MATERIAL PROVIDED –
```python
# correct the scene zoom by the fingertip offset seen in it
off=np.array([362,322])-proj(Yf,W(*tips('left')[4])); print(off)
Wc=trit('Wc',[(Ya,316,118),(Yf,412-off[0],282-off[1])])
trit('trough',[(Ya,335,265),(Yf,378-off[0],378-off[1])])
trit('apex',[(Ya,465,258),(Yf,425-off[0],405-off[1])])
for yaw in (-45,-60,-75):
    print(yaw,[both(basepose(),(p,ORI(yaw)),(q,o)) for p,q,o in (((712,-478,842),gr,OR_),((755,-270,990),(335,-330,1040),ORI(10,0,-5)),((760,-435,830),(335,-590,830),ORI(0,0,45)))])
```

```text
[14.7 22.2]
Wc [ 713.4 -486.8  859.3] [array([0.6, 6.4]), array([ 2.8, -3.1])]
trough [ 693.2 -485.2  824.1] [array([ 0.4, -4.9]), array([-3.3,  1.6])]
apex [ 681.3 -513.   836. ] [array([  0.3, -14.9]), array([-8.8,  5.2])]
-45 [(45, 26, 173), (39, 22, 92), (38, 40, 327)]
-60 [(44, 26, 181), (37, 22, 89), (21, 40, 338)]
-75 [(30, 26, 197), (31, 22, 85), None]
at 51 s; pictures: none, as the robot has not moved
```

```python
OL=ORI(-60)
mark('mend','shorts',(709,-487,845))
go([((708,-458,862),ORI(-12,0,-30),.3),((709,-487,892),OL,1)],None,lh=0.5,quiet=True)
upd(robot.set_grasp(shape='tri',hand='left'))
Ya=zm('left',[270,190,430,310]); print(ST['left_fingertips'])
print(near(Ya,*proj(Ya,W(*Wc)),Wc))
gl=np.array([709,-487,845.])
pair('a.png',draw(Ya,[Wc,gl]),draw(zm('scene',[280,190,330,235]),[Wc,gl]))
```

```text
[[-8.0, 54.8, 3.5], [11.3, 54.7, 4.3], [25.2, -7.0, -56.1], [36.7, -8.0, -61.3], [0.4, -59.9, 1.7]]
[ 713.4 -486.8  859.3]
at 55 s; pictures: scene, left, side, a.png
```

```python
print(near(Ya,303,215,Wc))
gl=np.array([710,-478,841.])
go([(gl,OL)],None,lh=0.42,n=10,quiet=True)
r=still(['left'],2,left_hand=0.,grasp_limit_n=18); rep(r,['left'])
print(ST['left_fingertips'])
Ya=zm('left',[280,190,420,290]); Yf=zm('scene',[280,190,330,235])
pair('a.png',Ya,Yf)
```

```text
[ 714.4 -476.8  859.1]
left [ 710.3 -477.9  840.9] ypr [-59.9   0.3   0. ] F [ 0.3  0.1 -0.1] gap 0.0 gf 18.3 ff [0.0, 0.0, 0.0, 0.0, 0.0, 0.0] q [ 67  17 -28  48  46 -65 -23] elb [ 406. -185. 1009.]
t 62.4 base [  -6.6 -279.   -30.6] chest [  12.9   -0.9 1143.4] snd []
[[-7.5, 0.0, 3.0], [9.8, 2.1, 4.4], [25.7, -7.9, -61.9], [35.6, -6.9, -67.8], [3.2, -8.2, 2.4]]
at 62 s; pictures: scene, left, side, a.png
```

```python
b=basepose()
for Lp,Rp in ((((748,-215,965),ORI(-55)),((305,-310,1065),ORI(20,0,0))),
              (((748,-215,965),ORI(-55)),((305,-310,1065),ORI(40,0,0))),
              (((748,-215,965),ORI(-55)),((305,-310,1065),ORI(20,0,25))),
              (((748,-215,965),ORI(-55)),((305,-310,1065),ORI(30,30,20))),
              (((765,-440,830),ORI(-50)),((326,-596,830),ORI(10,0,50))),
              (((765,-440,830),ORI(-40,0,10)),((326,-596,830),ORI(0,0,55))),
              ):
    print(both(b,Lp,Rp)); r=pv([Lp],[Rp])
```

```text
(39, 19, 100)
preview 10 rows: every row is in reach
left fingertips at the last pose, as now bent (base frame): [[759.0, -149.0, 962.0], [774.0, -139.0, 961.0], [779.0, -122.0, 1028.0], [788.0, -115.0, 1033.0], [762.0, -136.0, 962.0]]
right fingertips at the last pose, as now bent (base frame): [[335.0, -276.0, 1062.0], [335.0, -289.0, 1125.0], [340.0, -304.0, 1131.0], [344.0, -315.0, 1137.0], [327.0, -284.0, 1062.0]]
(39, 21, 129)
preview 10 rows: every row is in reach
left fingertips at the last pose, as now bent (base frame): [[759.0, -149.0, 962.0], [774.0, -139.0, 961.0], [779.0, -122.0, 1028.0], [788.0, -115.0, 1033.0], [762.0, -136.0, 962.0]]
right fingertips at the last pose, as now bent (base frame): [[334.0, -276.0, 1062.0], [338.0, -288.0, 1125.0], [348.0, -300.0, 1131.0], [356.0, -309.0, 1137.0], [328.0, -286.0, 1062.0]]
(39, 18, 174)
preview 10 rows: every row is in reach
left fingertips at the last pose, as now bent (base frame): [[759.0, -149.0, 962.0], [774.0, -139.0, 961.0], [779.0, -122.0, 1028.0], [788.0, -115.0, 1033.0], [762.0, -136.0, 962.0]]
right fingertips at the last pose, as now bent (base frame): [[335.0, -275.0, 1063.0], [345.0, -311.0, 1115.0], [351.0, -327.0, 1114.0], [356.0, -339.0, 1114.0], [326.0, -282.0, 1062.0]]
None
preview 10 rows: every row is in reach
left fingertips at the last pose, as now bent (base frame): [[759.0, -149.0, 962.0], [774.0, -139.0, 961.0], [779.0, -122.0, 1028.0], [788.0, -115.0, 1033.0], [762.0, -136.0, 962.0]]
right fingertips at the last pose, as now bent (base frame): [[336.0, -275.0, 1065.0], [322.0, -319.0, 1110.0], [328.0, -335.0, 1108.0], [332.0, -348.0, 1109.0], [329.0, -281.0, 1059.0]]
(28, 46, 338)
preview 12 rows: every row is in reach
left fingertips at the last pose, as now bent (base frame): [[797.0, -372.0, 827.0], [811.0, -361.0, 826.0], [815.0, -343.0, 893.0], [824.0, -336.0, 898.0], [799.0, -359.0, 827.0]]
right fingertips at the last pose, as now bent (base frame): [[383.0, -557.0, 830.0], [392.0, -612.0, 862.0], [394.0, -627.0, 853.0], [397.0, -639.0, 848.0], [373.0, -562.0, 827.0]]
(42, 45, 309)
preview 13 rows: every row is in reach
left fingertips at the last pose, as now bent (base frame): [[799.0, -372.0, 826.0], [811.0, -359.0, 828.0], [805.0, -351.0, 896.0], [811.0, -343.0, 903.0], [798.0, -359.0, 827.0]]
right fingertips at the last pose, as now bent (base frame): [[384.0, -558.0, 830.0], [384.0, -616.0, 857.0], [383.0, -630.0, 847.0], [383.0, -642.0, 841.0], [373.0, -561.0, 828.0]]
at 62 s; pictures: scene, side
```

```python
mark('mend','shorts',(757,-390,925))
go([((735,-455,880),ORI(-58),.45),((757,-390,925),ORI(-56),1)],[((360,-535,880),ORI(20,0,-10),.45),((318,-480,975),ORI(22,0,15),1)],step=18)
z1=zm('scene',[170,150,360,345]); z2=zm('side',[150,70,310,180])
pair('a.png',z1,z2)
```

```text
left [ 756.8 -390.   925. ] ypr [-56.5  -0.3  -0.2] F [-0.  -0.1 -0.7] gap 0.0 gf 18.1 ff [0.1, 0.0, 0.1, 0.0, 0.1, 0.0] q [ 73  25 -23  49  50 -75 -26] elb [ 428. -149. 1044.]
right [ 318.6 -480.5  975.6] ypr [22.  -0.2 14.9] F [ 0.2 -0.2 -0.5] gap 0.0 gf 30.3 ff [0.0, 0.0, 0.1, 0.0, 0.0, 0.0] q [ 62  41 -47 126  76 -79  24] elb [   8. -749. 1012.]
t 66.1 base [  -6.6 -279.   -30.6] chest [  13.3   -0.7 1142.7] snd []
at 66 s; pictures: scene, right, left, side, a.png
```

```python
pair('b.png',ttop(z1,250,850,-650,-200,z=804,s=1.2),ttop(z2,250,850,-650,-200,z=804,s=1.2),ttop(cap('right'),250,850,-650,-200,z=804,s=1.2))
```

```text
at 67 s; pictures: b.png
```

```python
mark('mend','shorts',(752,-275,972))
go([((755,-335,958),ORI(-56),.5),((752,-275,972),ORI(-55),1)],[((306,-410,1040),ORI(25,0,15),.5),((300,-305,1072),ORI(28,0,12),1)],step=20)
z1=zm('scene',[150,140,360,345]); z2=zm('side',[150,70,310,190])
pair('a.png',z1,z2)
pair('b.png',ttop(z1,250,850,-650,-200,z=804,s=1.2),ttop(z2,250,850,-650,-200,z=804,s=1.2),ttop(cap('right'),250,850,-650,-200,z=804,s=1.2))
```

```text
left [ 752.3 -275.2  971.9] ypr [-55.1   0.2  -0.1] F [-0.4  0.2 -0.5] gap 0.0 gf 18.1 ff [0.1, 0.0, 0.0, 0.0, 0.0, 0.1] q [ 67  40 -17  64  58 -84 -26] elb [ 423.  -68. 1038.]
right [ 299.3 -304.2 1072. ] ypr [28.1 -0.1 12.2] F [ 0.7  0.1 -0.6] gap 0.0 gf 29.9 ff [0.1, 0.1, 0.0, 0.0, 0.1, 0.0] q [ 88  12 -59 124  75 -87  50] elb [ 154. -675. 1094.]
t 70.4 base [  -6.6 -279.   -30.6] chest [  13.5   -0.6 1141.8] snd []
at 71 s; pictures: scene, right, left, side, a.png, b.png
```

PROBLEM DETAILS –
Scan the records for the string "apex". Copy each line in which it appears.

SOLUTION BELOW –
trit('apex',[(Ya,465,258),(Yf,425-off[0],405-off[1])])
apex [ 681.3 -513.   836. ] [array([  0.3, -14.9]), array([-8.8,  5.2])]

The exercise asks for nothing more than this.